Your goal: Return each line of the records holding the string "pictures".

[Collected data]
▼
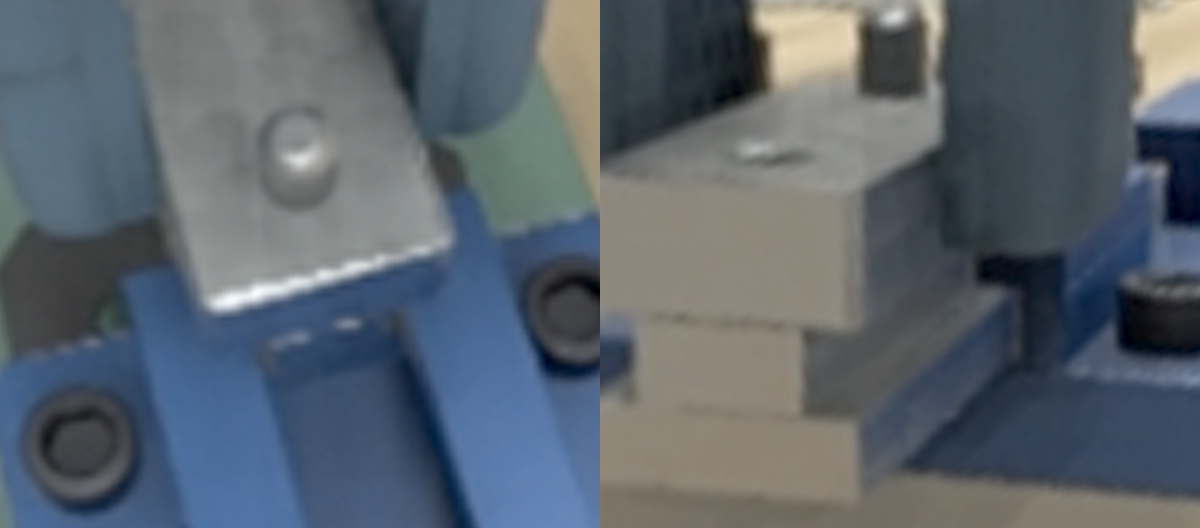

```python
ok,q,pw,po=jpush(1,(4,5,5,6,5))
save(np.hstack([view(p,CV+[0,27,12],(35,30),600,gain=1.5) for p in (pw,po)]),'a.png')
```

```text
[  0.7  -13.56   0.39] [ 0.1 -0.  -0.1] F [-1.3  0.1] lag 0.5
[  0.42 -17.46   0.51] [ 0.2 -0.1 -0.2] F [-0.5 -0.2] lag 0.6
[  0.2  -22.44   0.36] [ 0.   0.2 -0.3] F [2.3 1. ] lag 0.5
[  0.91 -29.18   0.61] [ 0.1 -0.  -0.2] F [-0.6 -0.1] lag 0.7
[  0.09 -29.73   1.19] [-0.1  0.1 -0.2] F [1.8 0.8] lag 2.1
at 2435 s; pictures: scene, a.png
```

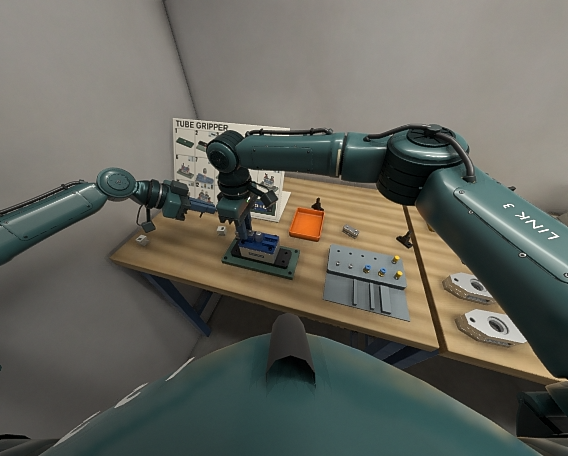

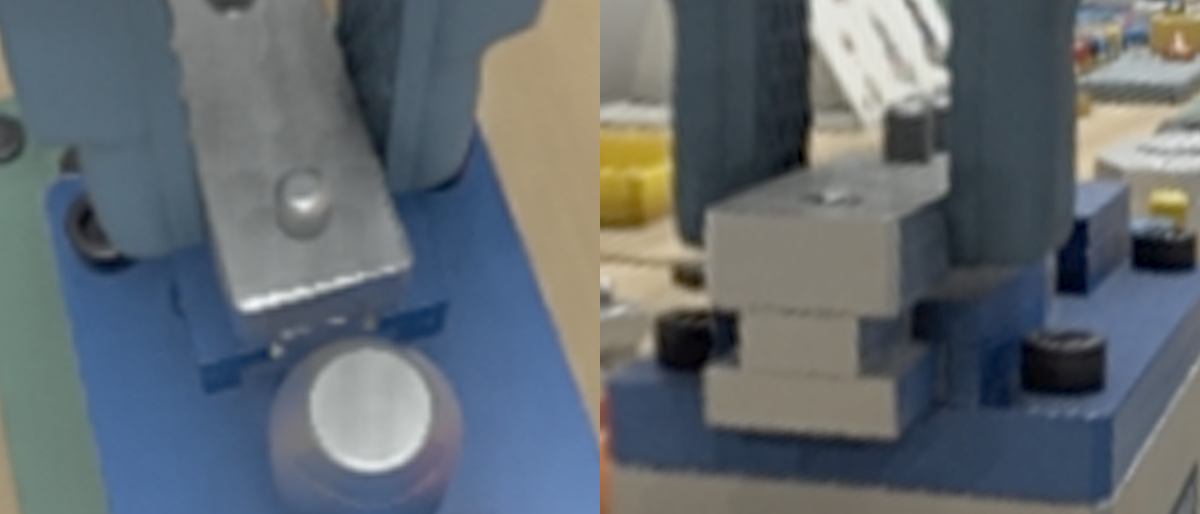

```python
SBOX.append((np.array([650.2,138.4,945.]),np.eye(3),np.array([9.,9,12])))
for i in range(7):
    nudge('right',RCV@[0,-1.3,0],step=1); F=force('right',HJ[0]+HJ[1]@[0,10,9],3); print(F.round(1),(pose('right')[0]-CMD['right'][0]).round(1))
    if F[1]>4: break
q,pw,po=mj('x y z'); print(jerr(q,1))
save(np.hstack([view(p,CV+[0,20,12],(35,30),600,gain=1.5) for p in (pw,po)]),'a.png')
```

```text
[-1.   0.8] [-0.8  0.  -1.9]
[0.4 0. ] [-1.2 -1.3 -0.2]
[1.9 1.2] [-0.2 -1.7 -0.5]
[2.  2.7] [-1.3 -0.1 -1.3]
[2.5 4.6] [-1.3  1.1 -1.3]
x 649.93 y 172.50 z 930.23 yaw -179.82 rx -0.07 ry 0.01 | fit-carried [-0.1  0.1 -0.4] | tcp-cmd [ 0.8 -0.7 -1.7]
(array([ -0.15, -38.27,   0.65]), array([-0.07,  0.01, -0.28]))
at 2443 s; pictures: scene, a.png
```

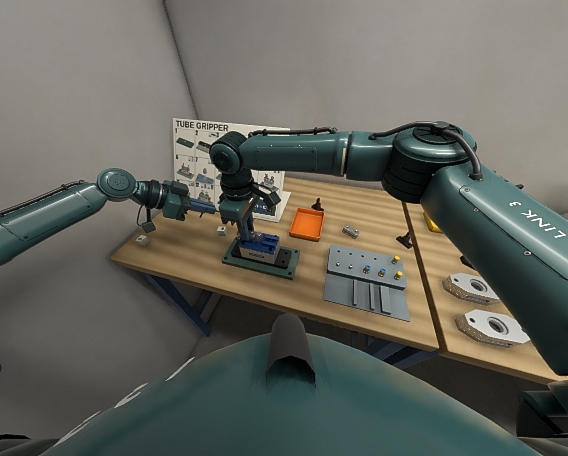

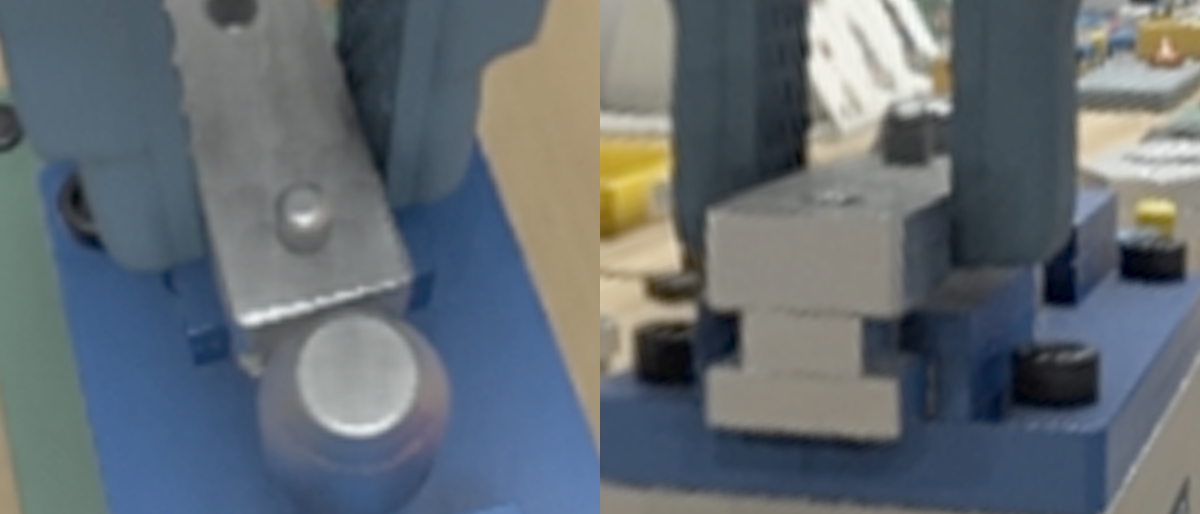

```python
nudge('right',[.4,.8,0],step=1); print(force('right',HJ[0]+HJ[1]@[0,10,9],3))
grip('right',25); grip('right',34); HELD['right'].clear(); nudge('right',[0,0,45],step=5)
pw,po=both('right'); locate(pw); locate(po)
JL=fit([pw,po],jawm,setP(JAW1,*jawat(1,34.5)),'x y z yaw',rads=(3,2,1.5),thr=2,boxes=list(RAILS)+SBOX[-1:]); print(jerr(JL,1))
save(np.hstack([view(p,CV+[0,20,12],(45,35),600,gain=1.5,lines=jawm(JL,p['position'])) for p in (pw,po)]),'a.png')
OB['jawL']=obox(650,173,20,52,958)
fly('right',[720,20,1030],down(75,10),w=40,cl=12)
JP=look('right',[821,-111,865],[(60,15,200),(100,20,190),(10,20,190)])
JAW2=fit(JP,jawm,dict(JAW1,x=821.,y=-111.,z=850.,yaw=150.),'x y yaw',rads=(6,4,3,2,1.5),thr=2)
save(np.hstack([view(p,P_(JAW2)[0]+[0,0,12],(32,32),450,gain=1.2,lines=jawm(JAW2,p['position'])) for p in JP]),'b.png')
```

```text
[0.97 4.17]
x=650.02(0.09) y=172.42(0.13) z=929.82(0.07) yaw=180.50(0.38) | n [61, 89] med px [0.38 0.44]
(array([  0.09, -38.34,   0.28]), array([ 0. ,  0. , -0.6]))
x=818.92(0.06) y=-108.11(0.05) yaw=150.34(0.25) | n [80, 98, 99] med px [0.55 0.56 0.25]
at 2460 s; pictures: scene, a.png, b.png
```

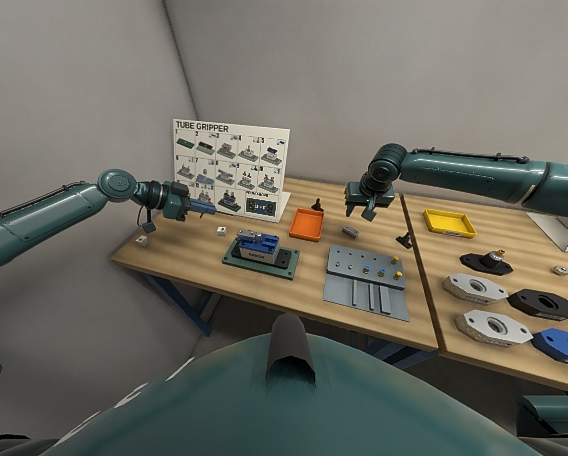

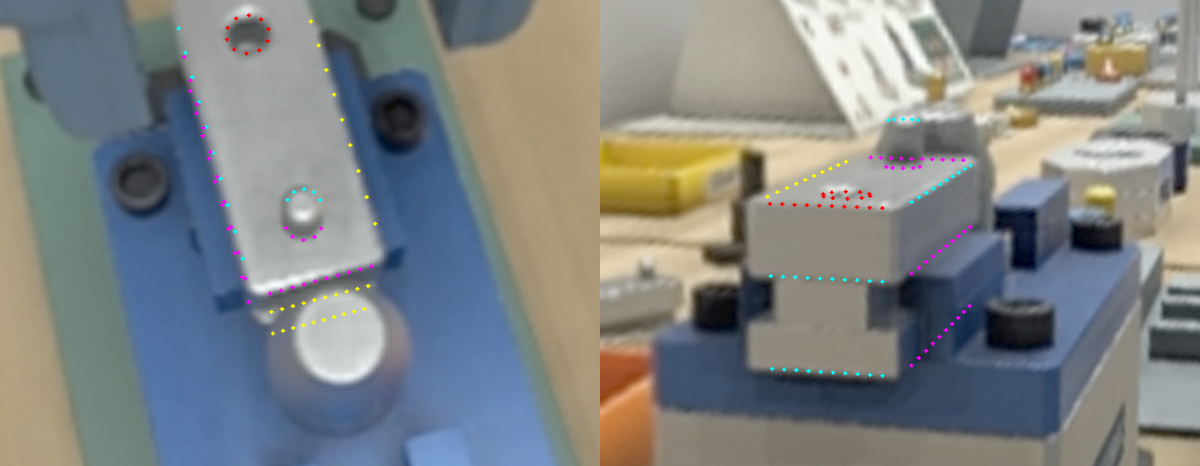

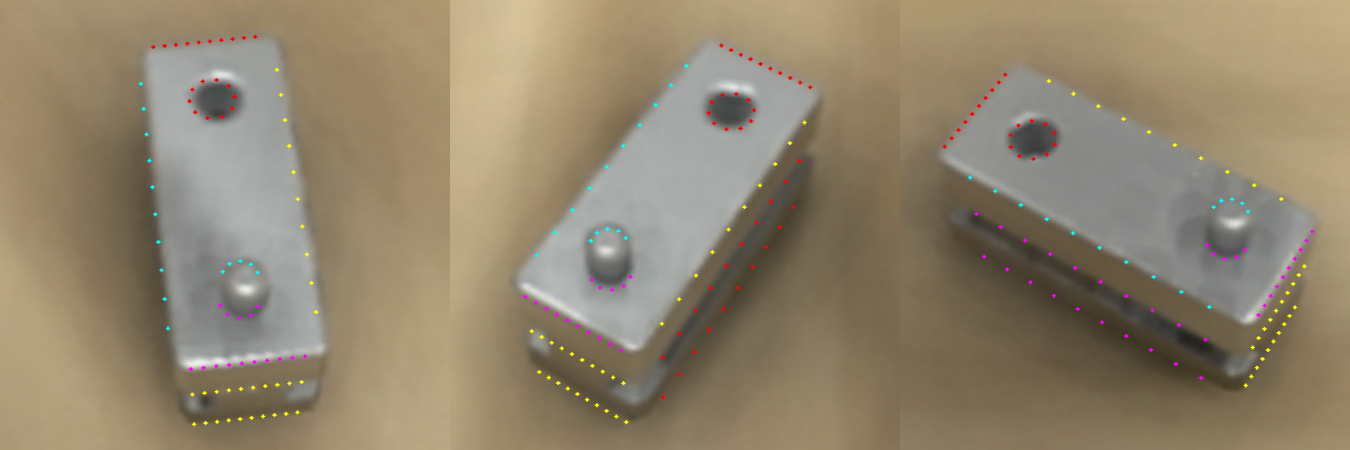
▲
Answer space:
at 2435 s; pictures: scene, a.png
at 2443 s; pictures: scene, a.png
at 2460 s; pictures: scene, a.png, b.png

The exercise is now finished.